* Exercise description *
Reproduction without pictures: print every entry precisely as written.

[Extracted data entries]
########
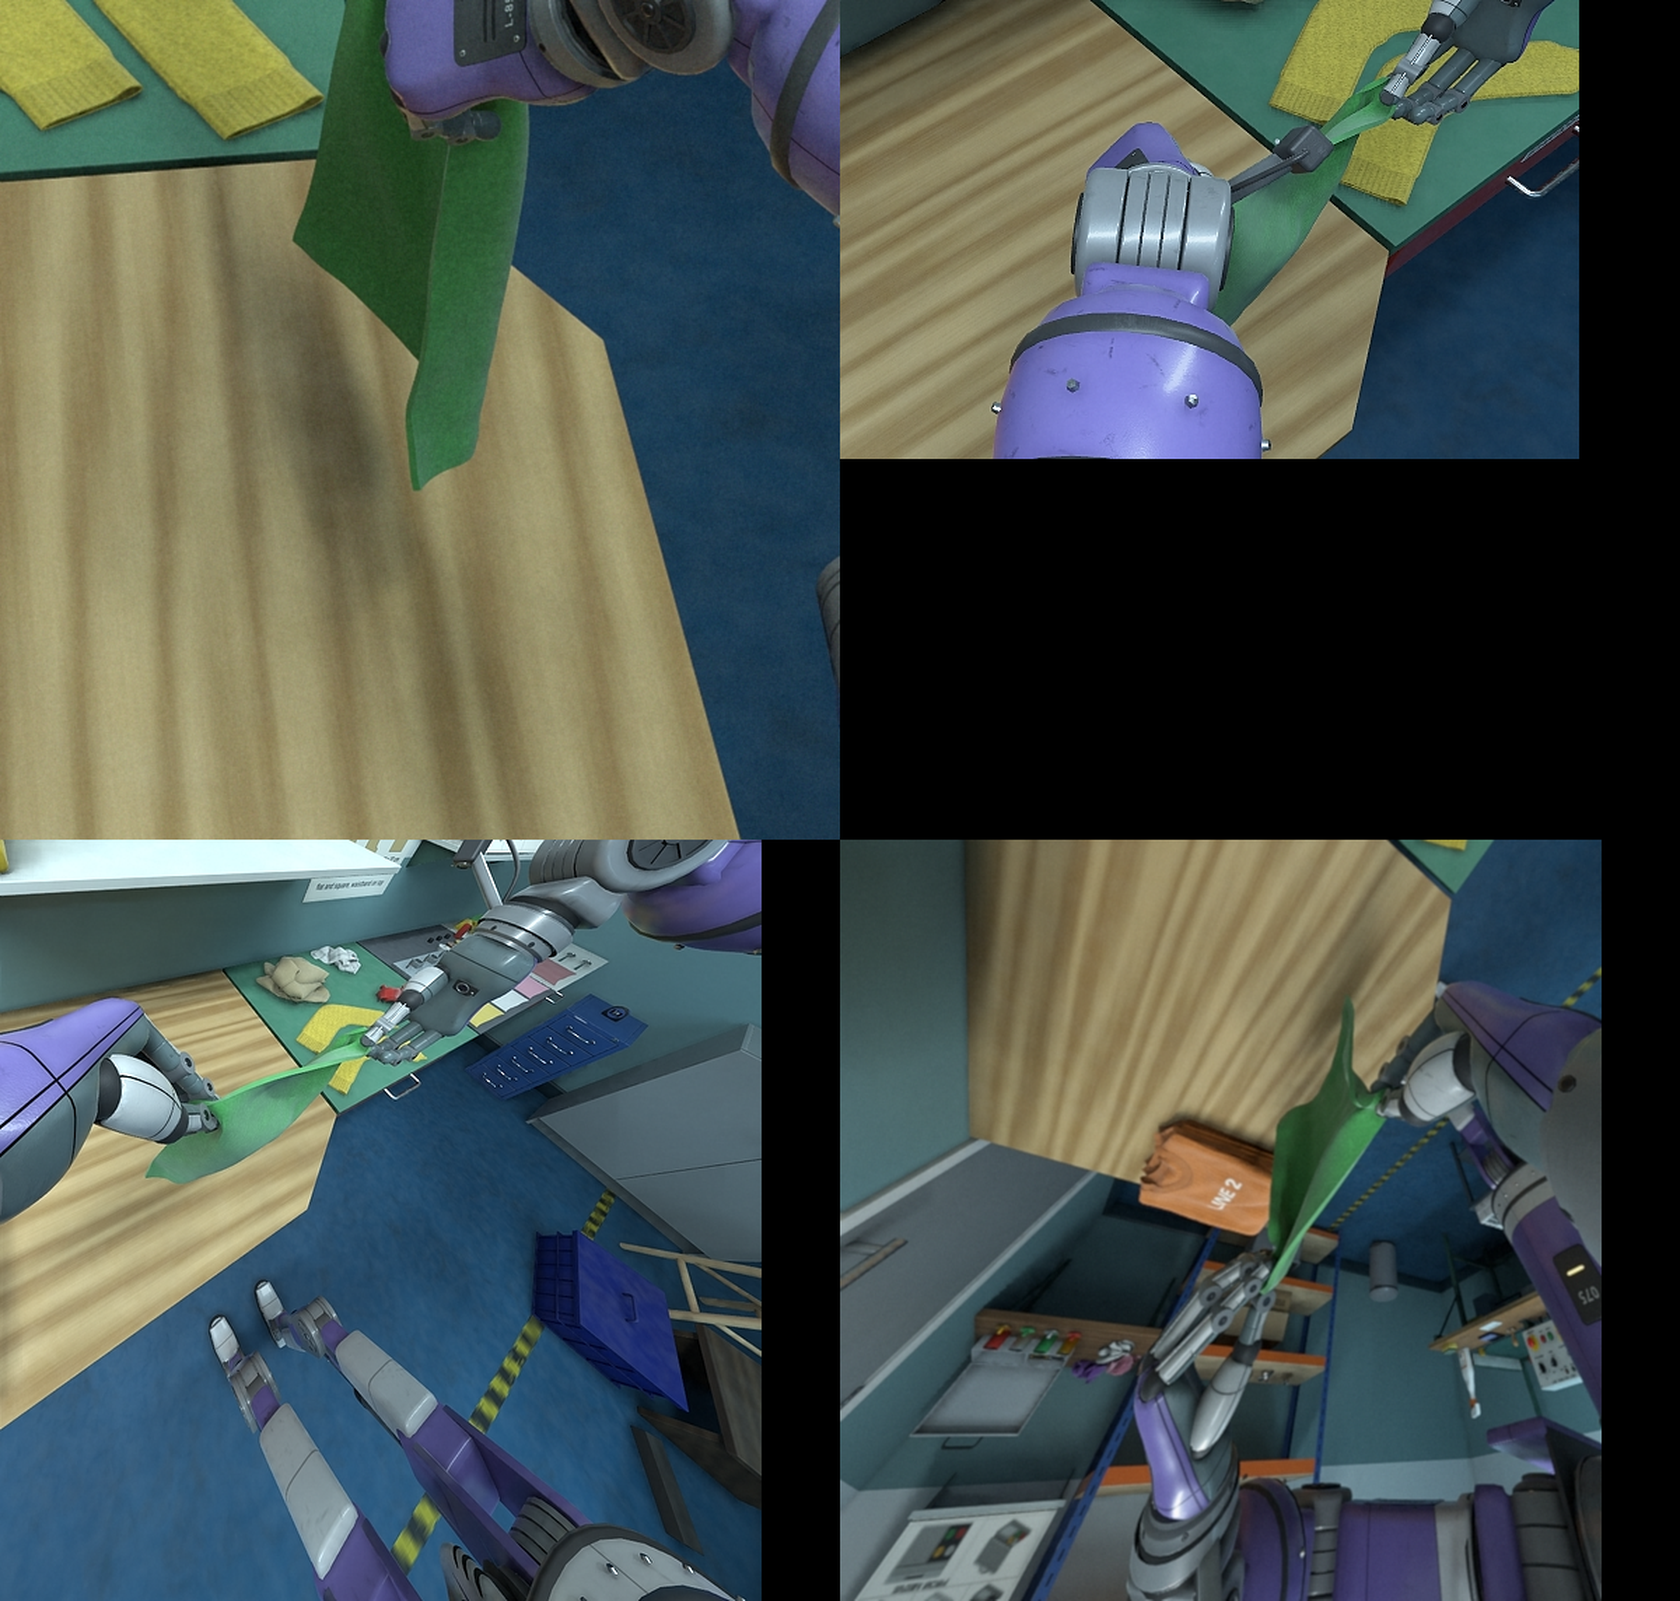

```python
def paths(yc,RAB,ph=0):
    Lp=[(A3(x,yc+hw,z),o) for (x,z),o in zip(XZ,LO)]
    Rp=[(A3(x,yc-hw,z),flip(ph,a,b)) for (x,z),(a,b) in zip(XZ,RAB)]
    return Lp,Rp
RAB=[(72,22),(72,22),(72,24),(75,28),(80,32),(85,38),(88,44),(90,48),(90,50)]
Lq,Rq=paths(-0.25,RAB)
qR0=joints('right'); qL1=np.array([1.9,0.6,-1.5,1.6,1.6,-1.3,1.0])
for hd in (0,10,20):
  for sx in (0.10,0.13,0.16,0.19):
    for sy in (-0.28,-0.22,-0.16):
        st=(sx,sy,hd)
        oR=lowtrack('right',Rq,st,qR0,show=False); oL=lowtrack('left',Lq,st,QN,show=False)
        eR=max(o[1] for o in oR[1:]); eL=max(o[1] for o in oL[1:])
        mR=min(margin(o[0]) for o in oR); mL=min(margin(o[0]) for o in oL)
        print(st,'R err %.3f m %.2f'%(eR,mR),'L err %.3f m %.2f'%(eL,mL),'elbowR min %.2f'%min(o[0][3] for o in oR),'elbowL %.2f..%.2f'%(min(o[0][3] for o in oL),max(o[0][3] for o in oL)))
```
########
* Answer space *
```python
def paths(yc,RAB,ph=0):
    Lp=[(A3(x,yc+hw,z),o) for (x,z),o in zip(XZ,LO)]
    Rp=[(A3(x,yc-hw,z),flip(ph,a,b)) for (x,z),(a,b) in zip(XZ,RAB)]
    return Lp,Rp
RAB=[(72,22),(72,22),(72,24),(75,28),(80,32),(85,38),(88,44),(90,48),(90,50)]
Lq,Rq=paths(-0.25,RAB)
qR0=joints('right'); qL1=np.array([1.9,0.6,-1.5,1.6,1.6,-1.3,1.0])
for hd in (0,10,20):
  for sx in (0.10,0.13,0.16,0.19):
    for sy in (-0.28,-0.22,-0.16):
        st=(sx,sy,hd)
        oR=lowtrack('right',Rq,st,qR0,show=False); oL=lowtrack('left',Lq,st,QN,show=False)
        eR=max(o[1] for o in oR[1:]); eL=max(o[1] for o in oL[1:])
        mR=min(margin(o[0]) for o in oR); mL=min(margin(o[0]) for o in oL)
        print(st,'R err %.3f m %.2f'%(eR,mR),'L err %.3f m %.2f'%(eL,mL),'elbowR min %.2f'%min(o[0][3] for o in oR),'elbowL %.2f..%.2f'%(min(o[0][3] for o in oL),max(o[0][3] for o in oL)))
```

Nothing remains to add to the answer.